研究課題
本研究ではビスマス系高温超伝導体(Bi2212)の光誘起超伝導相転移ダイナミクスから擬ギャップ(PG)準粒子と超伝導(SC)準粒子の関係性を明らかにすることを目的としている。提案した研究計画にもとづき、前年度までに(A)選択的ポンププローブ分光による準粒子ダイナミクスの系統的調査、(B)SC飽和励起を用いた光誘起相転移ダイナミクス(PISC)観測(C)光誘起相転移の時空間ダイナミクス検出の項目を遂行した。項目Aではホール濃度の異なる3つの試料に対して選択的ポンププローブ分光を行い、その解析にもとづいたPISC観測(項目B)を実現した。その結果、従来確立したPISCモデル解析の妥当性の確認に加え、新たに超伝導相転移温度以上で発現するペアリングダイナミクス(超伝導ゆらぎ)の存在を明らかにした。このダイナミクスはアンダードープ(UD)試料で顕著であり、今後PGとの相関や試料のドープ濃度依存性について解析を進める。さらに今年度の重要な成果として、偏光を組み合わせたPISC観測(項目C)から、対称性破れにもとづくSCとPGの異方的ダイナミクス検出を実現し、その結果をラマン対称性と関連づけることに成功した。PISCの引き起こす対称性破れは、PGの発現する温度以下で生じ、その温度特性とラマン対称性から電荷秩序やストライプ構造と関連付けることができる。また準粒子ダイナミクスを対称性破れと関連づけられたことは、SCとPG準粒子の相関ダイナミクスを明らかにする研究目標に対して大きく前進したと考える。
2: おおむね順調に進展している
光誘起相転移ダイナミクスから、対称性破れにもとづく超伝導と擬ギャップ準粒子の異方的ダイナミクス検出を実現し、その結果をラマン対称性と関連づけることに成功した。観測結果は、擬ギャップ形成温度以下の対称性変化を明示しており、電荷秩序やストライプ構造と関連付けることができる。このように準粒子ダイナミクスを対称性破れと関連づけられたことは、SCとPG準粒子の相関ダイナミクスを明らかにする研究目標に対して大きく前進したと考える。
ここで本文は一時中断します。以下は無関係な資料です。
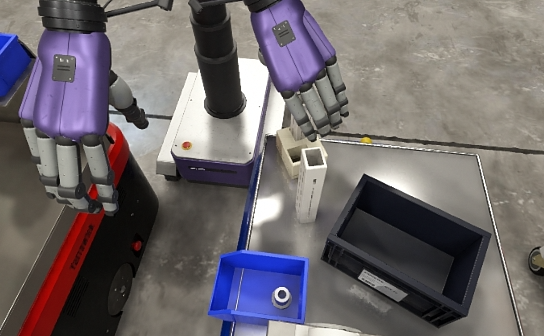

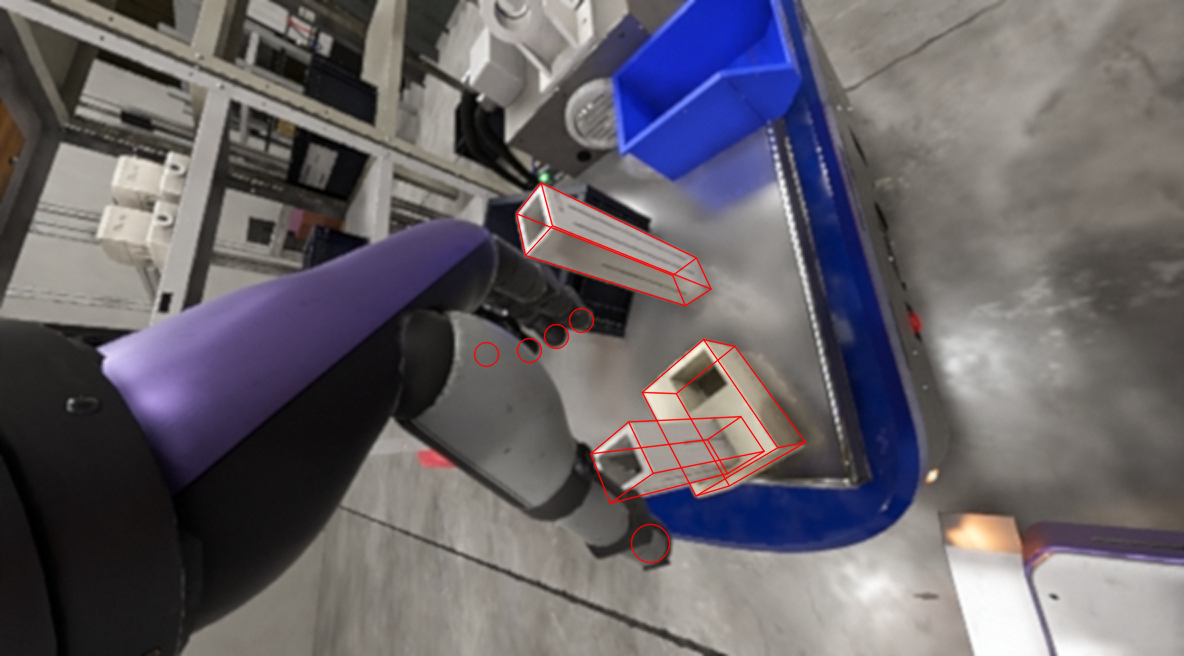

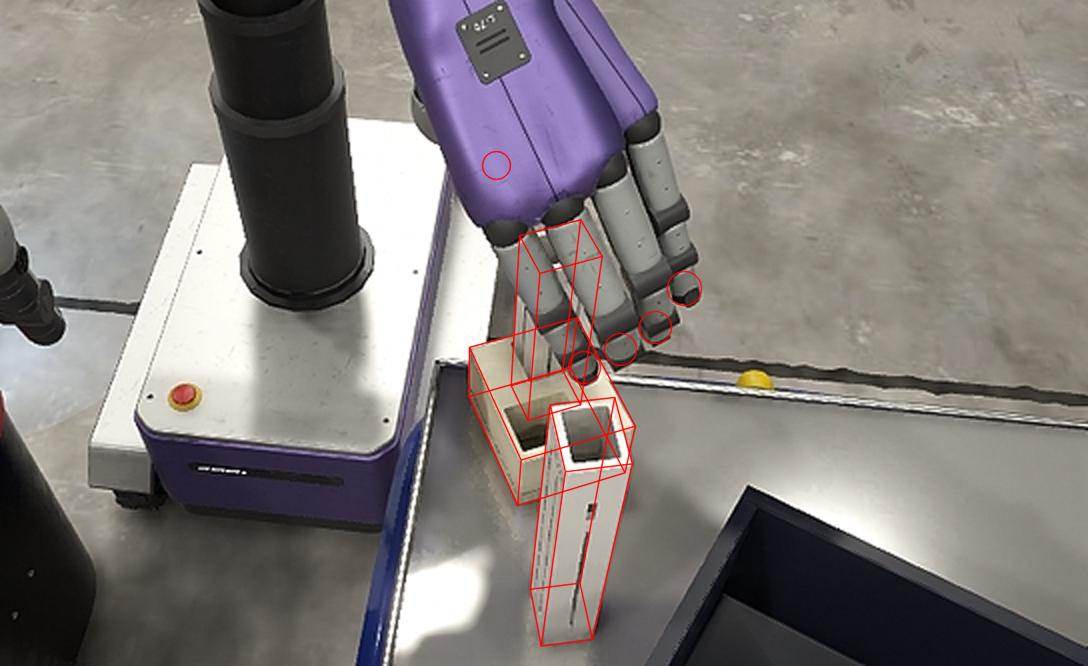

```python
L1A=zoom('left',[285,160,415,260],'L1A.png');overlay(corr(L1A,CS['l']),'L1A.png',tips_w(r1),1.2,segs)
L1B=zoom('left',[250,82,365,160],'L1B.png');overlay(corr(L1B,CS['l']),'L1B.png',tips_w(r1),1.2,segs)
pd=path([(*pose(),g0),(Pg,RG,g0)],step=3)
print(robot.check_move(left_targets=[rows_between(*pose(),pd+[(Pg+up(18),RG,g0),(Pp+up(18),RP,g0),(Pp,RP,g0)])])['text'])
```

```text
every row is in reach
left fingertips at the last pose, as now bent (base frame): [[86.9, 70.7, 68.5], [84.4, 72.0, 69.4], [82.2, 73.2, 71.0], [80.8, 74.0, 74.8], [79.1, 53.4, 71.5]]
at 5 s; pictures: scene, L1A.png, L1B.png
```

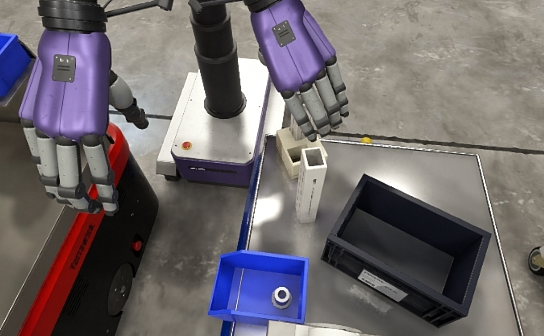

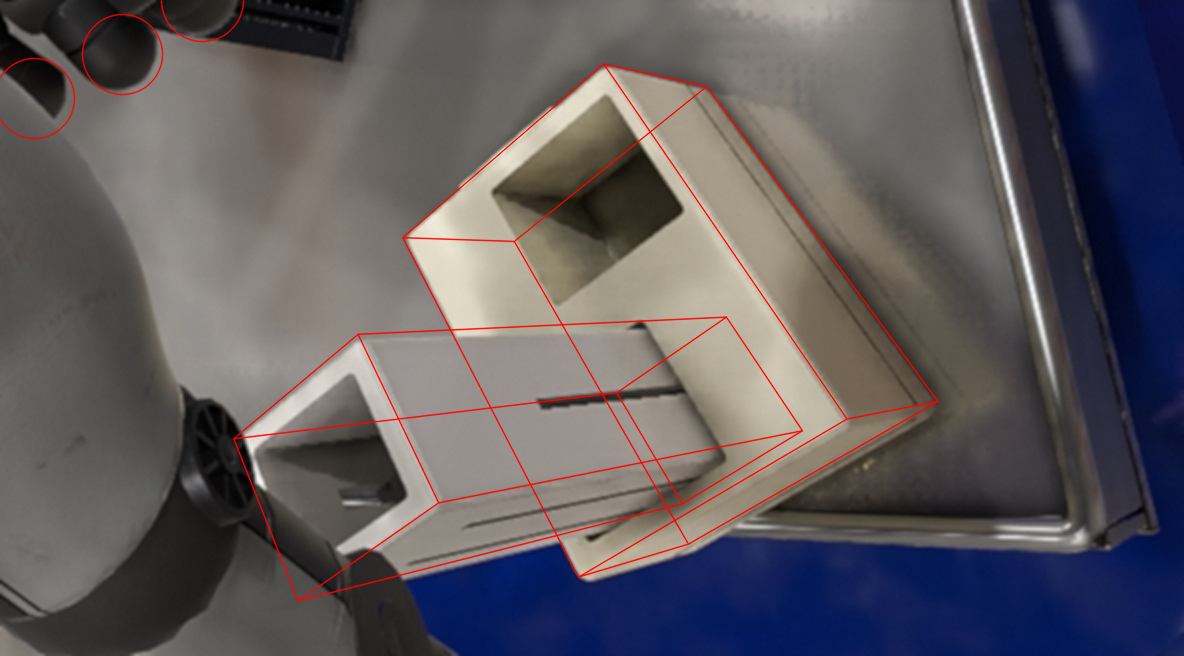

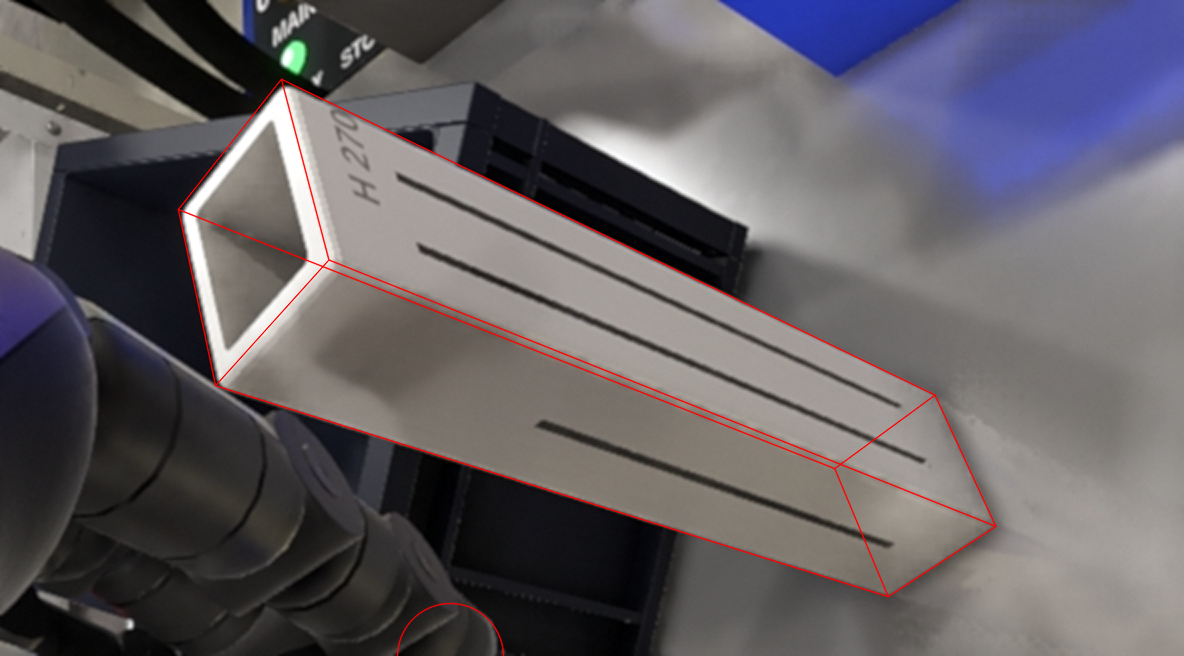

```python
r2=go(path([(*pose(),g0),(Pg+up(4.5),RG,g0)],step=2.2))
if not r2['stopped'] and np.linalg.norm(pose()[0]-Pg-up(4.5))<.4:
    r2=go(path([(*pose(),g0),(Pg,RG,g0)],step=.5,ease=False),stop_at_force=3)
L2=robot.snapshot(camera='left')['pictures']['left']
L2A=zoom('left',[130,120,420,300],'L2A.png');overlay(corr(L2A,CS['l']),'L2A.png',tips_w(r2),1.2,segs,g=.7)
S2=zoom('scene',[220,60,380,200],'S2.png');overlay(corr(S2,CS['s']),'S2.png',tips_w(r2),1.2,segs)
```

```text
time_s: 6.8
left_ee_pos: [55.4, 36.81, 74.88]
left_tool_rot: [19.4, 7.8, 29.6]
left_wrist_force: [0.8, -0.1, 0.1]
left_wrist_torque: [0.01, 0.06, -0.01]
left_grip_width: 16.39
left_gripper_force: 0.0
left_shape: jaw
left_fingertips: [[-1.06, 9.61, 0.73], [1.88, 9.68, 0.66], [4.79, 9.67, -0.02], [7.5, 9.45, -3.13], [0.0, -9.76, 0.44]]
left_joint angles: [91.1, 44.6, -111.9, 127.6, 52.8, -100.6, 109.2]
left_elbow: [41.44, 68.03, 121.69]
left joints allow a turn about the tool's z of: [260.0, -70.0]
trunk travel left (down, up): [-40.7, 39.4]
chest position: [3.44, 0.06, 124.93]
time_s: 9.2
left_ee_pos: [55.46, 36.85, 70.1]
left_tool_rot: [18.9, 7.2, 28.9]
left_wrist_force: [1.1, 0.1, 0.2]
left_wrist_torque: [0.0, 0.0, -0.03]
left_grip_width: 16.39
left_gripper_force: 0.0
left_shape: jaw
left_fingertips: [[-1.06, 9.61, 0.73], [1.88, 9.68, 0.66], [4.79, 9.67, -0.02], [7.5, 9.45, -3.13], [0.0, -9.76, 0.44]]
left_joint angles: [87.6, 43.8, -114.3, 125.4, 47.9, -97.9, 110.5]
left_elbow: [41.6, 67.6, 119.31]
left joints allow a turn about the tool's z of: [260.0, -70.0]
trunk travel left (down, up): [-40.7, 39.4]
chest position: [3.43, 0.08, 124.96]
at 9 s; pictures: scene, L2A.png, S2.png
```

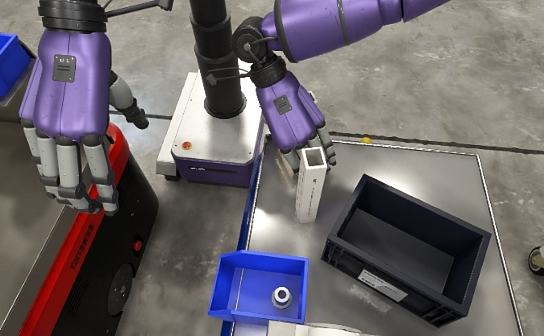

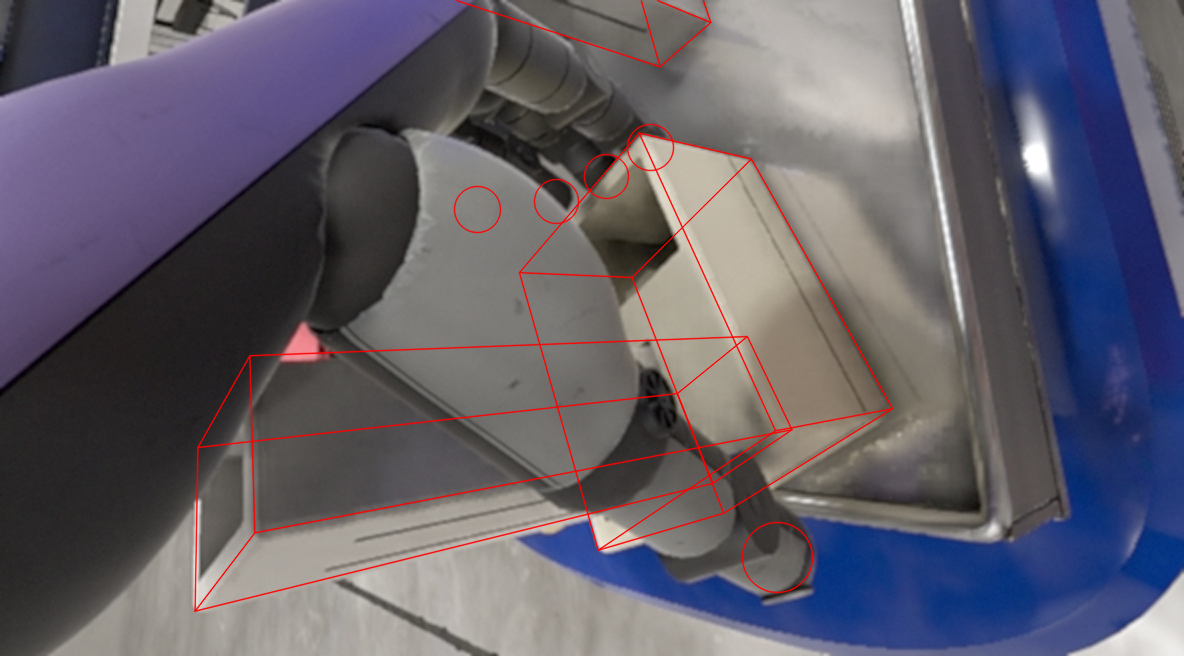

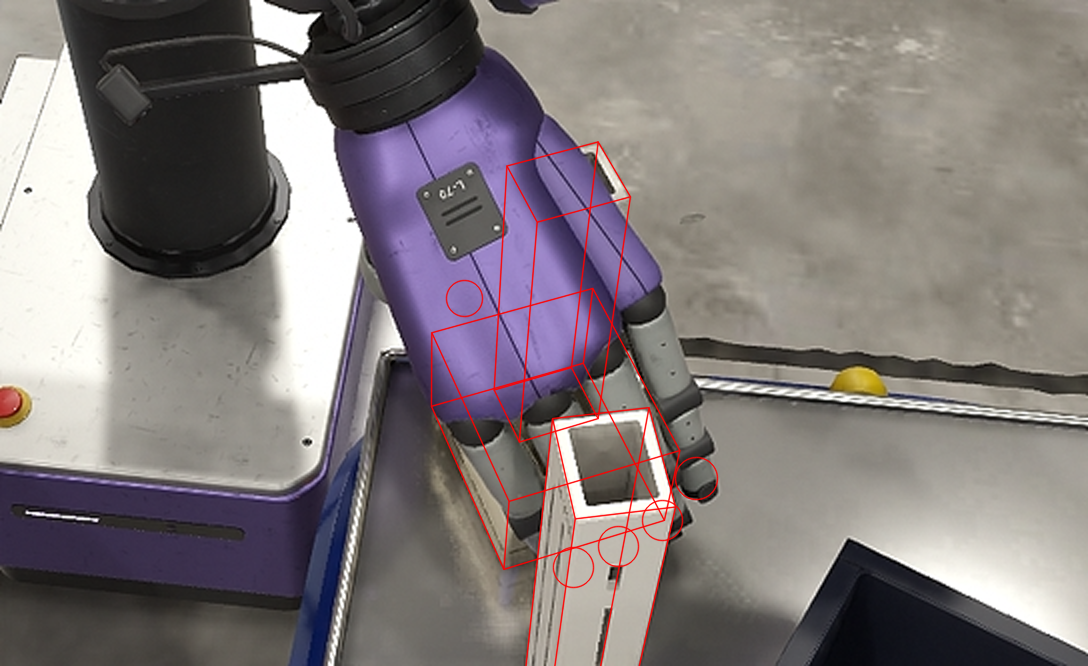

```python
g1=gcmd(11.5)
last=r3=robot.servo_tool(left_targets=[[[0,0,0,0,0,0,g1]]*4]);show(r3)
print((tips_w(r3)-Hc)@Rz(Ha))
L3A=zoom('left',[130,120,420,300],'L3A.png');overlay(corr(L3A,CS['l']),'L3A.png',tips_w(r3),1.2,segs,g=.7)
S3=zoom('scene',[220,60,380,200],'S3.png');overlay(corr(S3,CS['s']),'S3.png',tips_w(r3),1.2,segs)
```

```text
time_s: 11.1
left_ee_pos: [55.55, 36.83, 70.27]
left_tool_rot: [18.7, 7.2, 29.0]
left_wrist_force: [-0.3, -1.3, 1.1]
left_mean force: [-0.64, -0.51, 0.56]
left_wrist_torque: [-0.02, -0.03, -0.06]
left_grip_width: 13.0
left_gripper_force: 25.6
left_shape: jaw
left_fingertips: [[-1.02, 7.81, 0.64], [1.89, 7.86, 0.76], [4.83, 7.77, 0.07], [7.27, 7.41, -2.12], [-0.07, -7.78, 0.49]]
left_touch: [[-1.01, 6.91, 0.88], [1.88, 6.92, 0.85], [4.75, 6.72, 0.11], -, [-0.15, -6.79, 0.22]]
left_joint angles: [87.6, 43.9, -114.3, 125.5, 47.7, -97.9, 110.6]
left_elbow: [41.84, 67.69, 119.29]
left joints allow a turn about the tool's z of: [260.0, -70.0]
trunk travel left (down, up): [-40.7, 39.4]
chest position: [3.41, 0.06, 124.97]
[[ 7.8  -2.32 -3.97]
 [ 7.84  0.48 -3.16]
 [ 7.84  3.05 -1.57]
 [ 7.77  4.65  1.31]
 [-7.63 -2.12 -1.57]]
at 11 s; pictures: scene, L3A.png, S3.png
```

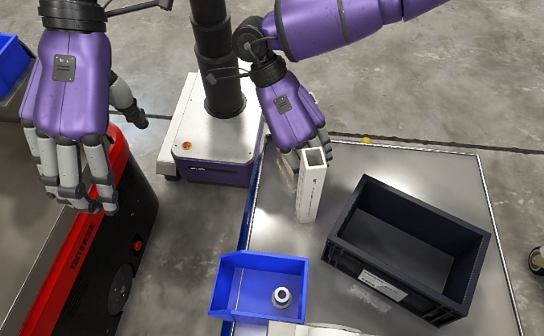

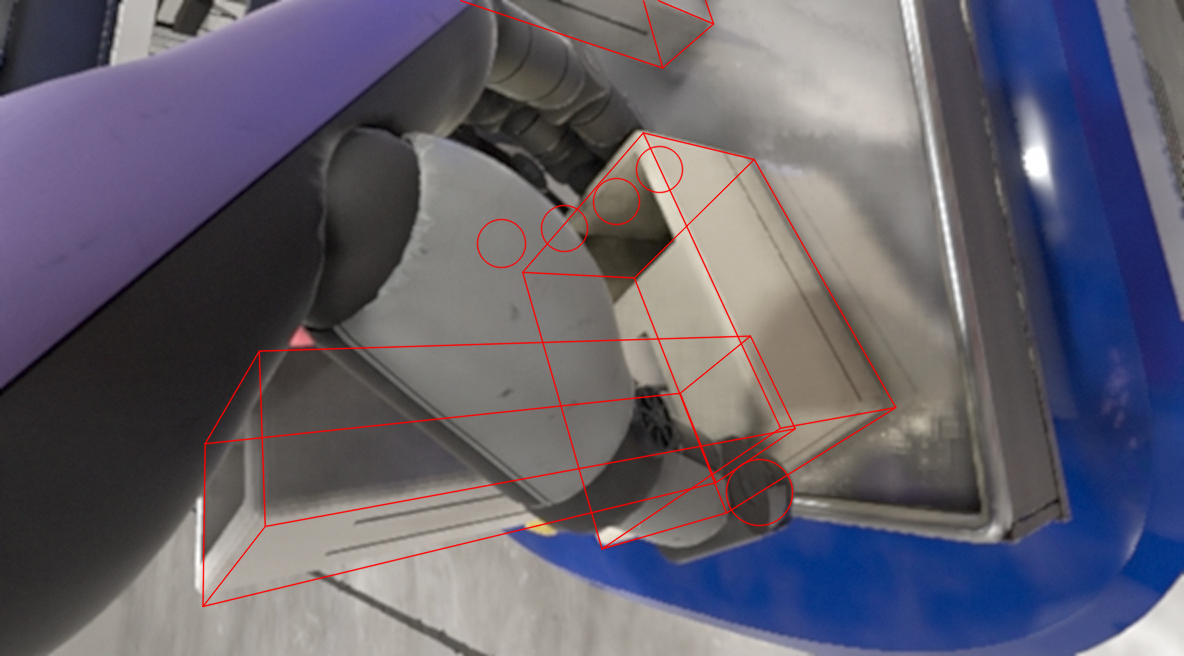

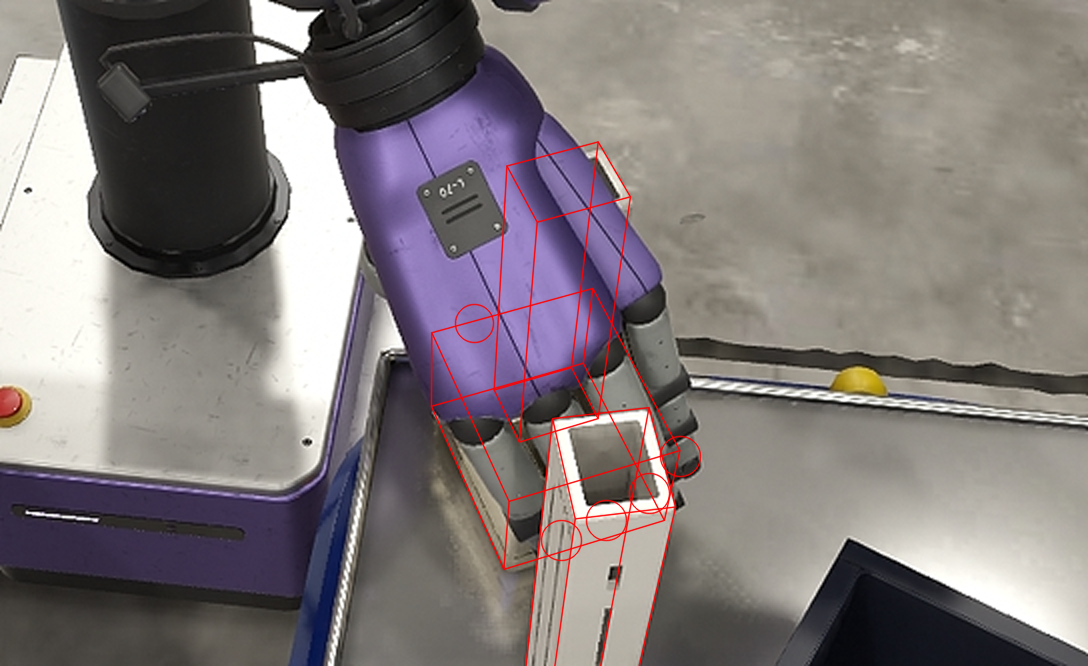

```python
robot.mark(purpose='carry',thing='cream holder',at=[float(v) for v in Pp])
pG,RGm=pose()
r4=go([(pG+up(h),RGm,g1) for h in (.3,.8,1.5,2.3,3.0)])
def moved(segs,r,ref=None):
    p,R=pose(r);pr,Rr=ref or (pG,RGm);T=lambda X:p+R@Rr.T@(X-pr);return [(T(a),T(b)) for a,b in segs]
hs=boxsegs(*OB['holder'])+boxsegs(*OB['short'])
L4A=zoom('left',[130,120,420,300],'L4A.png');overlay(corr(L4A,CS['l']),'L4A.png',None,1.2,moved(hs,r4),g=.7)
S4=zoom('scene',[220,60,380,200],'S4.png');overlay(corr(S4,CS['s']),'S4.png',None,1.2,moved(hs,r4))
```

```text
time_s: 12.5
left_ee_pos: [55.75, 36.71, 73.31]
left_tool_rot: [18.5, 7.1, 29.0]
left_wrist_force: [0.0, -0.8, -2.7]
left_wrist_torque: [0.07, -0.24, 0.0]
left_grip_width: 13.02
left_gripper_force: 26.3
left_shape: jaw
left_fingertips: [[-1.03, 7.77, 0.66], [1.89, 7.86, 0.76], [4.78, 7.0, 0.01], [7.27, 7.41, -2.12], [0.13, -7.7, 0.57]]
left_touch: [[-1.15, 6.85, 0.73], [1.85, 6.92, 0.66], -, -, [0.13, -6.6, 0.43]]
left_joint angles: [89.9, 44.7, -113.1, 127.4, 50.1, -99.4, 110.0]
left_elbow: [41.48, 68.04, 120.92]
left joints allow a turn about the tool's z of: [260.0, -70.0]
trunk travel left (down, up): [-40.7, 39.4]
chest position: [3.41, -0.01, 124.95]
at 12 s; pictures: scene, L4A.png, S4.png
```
対称性破れに起因する光誘起相転移ダイナミクスの理解を踏まえて、本年度は各準粒子に起因する異方的対称性破れ成分の相関ダイナミクス観測、さらに制御パルスを組み合わせた光誘起相転移制御の実現を目指す。
研究遂行上必要となった物品の納期が年度をまたぐため、次年度使用額として計上した。すでに発注を済ませて次年度早々に納入予定であり、研究計画に支障はない。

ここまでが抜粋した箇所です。